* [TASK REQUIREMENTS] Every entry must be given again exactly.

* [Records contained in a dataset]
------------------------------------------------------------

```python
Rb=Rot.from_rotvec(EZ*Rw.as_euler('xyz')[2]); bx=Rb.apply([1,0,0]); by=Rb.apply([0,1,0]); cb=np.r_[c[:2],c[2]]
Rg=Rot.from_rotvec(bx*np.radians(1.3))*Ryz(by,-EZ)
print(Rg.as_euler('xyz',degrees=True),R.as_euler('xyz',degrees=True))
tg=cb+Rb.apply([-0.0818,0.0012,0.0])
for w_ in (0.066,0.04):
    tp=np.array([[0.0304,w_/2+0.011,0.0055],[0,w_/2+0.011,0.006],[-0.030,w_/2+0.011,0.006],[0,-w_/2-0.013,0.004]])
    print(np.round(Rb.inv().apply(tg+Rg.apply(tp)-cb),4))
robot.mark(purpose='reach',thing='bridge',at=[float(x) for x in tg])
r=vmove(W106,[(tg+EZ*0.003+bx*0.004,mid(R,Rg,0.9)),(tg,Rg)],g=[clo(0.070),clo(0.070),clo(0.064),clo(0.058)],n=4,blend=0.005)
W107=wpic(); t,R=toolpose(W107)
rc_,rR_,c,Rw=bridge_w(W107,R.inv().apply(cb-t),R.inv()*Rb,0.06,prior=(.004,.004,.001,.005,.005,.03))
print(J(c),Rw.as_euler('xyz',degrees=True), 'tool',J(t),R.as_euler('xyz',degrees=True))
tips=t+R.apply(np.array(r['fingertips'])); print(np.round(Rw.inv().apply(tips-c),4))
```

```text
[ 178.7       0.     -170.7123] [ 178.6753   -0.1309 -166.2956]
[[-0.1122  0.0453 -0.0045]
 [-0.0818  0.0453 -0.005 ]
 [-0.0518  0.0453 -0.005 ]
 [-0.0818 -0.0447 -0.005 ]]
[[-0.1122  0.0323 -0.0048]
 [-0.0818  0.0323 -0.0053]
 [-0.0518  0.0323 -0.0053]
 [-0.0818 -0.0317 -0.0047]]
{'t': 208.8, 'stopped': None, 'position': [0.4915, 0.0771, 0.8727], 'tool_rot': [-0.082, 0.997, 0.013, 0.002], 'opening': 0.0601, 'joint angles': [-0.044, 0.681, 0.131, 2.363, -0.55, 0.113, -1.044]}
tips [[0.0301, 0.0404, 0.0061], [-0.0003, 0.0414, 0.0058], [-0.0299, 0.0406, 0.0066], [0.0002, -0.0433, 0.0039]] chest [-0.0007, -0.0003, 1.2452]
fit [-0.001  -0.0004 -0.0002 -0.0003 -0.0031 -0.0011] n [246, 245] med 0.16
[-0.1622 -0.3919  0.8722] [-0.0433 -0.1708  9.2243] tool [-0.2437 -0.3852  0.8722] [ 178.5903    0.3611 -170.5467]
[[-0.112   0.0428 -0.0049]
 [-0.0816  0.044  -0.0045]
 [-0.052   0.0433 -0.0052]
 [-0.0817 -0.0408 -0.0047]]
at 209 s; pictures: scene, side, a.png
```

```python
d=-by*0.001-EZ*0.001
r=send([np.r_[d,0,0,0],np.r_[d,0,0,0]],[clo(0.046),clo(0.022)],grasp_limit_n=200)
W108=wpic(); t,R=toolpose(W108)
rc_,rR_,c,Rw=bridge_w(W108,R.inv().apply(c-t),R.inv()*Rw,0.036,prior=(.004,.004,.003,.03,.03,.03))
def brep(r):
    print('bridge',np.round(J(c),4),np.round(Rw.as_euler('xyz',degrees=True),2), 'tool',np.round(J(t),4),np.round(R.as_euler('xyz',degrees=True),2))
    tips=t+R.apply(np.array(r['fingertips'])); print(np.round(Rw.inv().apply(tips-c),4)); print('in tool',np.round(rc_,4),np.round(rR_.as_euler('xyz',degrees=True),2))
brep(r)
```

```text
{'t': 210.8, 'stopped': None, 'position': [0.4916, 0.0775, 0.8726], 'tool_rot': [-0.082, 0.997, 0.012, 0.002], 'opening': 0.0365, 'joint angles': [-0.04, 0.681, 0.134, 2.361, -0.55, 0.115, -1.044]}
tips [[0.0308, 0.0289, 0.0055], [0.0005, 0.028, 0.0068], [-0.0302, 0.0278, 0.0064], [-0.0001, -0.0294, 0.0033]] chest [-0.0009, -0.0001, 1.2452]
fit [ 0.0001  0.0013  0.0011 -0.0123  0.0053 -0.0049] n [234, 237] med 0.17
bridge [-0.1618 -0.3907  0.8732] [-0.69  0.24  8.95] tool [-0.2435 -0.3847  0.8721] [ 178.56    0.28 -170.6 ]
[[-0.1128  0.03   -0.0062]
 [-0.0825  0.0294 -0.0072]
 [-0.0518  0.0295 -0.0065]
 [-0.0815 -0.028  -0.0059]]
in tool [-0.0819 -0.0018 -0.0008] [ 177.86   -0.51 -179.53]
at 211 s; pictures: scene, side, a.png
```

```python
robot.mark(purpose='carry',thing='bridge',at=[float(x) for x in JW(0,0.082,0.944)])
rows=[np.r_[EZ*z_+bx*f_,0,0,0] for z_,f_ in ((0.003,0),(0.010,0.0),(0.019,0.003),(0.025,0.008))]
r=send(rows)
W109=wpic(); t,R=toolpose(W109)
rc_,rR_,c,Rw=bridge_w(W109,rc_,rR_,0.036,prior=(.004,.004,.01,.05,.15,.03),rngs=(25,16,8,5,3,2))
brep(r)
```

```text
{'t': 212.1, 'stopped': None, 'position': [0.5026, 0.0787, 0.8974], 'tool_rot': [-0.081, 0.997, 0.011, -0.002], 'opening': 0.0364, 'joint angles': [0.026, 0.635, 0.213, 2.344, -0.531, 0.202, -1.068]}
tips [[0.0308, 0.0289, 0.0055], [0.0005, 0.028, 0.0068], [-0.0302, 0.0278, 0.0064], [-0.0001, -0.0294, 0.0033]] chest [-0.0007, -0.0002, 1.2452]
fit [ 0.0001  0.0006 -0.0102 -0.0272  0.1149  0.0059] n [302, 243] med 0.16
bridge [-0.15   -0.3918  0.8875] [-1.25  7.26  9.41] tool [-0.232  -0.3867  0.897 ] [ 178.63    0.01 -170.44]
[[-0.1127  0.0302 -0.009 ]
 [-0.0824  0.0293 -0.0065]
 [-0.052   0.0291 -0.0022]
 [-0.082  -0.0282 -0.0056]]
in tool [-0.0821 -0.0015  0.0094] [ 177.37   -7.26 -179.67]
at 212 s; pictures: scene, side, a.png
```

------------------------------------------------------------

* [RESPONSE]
```python
Rb=Rot.from_rotvec(EZ*Rw.as_euler('xyz')[2]); bx=Rb.apply([1,0,0]); by=Rb.apply([0,1,0]); cb=np.r_[c[:2],c[2]]
Rg=Rot.from_rotvec(bx*np.radians(1.3))*Ryz(by,-EZ)
print(Rg.as_euler('xyz',degrees=True),R.as_euler('xyz',degrees=True))
tg=cb+Rb.apply([-0.0818,0.0012,0.0])
for w_ in (0.066,0.04):
    tp=np.array([[0.0304,w_/2+0.011,0.0055],[0,w_/2+0.011,0.006],[-0.030,w_/2+0.011,0.006],[0,-w_/2-0.013,0.004]])
    print(np.round(Rb.inv().apply(tg+Rg.apply(tp)-cb),4))
robot.mark(purpose='reach',thing='bridge',at=[float(x) for x in tg])
r=vmove(W106,[(tg+EZ*0.003+bx*0.004,mid(R,Rg,0.9)),(tg,Rg)],g=[clo(0.070),clo(0.070),clo(0.064),clo(0.058)],n=4,blend=0.005)
W107=wpic(); t,R=toolpose(W107)
rc_,rR_,c,Rw=bridge_w(W107,R.inv().apply(cb-t),R.inv()*Rb,0.06,prior=(.004,.004,.001,.005,.005,.03))
print(J(c),Rw.as_euler('xyz',degrees=True), 'tool',J(t),R.as_euler('xyz',degrees=True))
tips=t+R.apply(np.array(r['fingertips'])); print(np.round(Rw.inv().apply(tips-c),4))
```

```text
[ 178.7       0.     -170.7123] [ 178.6753   -0.1309 -166.2956]
[[-0.1122  0.0453 -0.0045]
 [-0.0818  0.0453 -0.005 ]
 [-0.0518  0.0453 -0.005 ]
 [-0.0818 -0.0447 -0.005 ]]
[[-0.1122  0.0323 -0.0048]
 [-0.0818  0.0323 -0.0053]
 [-0.0518  0.0323 -0.0053]
 [-0.0818 -0.0317 -0.0047]]
{'t': 208.8, 'stopped': None, 'position': [0.4915, 0.0771, 0.8727], 'tool_rot': [-0.082, 0.997, 0.013, 0.002], 'opening': 0.0601, 'joint angles': [-0.044, 0.681, 0.131, 2.363, -0.55, 0.113, -1.044]}
tips [[0.0301, 0.0404, 0.0061], [-0.0003, 0.0414, 0.0058], [-0.0299, 0.0406, 0.0066], [0.0002, -0.0433, 0.0039]] chest [-0.0007, -0.0003, 1.2452]
fit [-0.001  -0.0004 -0.0002 -0.0003 -0.0031 -0.0011] n [246, 245] med 0.16
[-0.1622 -0.3919  0.8722] [-0.0433 -0.1708  9.2243] tool [-0.2437 -0.3852  0.8722] [ 178.5903    0.3611 -170.5467]
[[-0.112   0.0428 -0.0049]
 [-0.0816  0.044  -0.0045]
 [-0.052   0.0433 -0.0052]
 [-0.0817 -0.0408 -0.0047]]
at 209 s; pictures: scene, side, a.png
```

```python
d=-by*0.001-EZ*0.001
r=send([np.r_[d,0,0,0],np.r_[d,0,0,0]],[clo(0.046),clo(0.022)],grasp_limit_n=200)
W108=wpic(); t,R=toolpose(W108)
rc_,rR_,c,Rw=bridge_w(W108,R.inv().apply(c-t),R.inv()*Rw,0.036,prior=(.004,.004,.003,.03,.03,.03))
def brep(r):
    print('bridge',np.round(J(c),4),np.round(Rw.as_euler('xyz',degrees=True),2), 'tool',np.round(J(t),4),np.round(R.as_euler('xyz',degrees=True),2))
    tips=t+R.apply(np.array(r['fingertips'])); print(np.round(Rw.inv().apply(tips-c),4)); print('in tool',np.round(rc_,4),np.round(rR_.as_euler('xyz',degrees=True),2))
brep(r)
```

```text
{'t': 210.8, 'stopped': None, 'position': [0.4916, 0.0775, 0.8726], 'tool_rot': [-0.082, 0.997, 0.012, 0.002], 'opening': 0.0365, 'joint angles': [-0.04, 0.681, 0.134, 2.361, -0.55, 0.115, -1.044]}
tips [[0.0308, 0.0289, 0.0055], [0.0005, 0.028, 0.0068], [-0.0302, 0.0278, 0.0064], [-0.0001, -0.0294, 0.0033]] chest [-0.0009, -0.0001, 1.2452]
fit [ 0.0001  0.0013  0.0011 -0.0123  0.0053 -0.0049] n [234, 237] med 0.17
bridge [-0.1618 -0.3907  0.8732] [-0.69  0.24  8.95] tool [-0.2435 -0.3847  0.8721] [ 178.56    0.28 -170.6 ]
[[-0.1128  0.03   -0.0062]
 [-0.0825  0.0294 -0.0072]
 [-0.0518  0.0295 -0.0065]
 [-0.0815 -0.028  -0.0059]]
in tool [-0.0819 -0.0018 -0.0008] [ 177.86   -0.51 -179.53]
at 211 s; pictures: scene, side, a.png
```

```python
robot.mark(purpose='carry',thing='bridge',at=[float(x) for x in JW(0,0.082,0.944)])
rows=[np.r_[EZ*z_+bx*f_,0,0,0] for z_,f_ in ((0.003,0),(0.010,0.0),(0.019,0.003),(0.025,0.008))]
r=send(rows)
W109=wpic(); t,R=toolpose(W109)
rc_,rR_,c,Rw=bridge_w(W109,rc_,rR_,0.036,prior=(.004,.004,.01,.05,.15,.03),rngs=(25,16,8,5,3,2))
brep(r)
```

```text
{'t': 212.1, 'stopped': None, 'position': [0.5026, 0.0787, 0.8974], 'tool_rot': [-0.081, 0.997, 0.011, -0.002], 'opening': 0.0364, 'joint angles': [0.026, 0.635, 0.213, 2.344, -0.531, 0.202, -1.068]}
tips [[0.0308, 0.0289, 0.0055], [0.0005, 0.028, 0.0068], [-0.0302, 0.0278, 0.0064], [-0.0001, -0.0294, 0.0033]] chest [-0.0007, -0.0002, 1.2452]
fit [ 0.0001  0.0006 -0.0102 -0.0272  0.1149  0.0059] n [302, 243] med 0.16
bridge [-0.15   -0.3918  0.8875] [-1.25  7.26  9.41] tool [-0.232  -0.3867  0.897 ] [ 178.63    0.01 -170.44]
[[-0.1127  0.0302 -0.009 ]
 [-0.0824  0.0293 -0.0065]
 [-0.052   0.0291 -0.0022]
 [-0.082  -0.0282 -0.0056]]
in tool [-0.0821 -0.0015  0.0094] [ 177.37   -7.26 -179.67]
at 212 s; pictures: scene, side, a.png
```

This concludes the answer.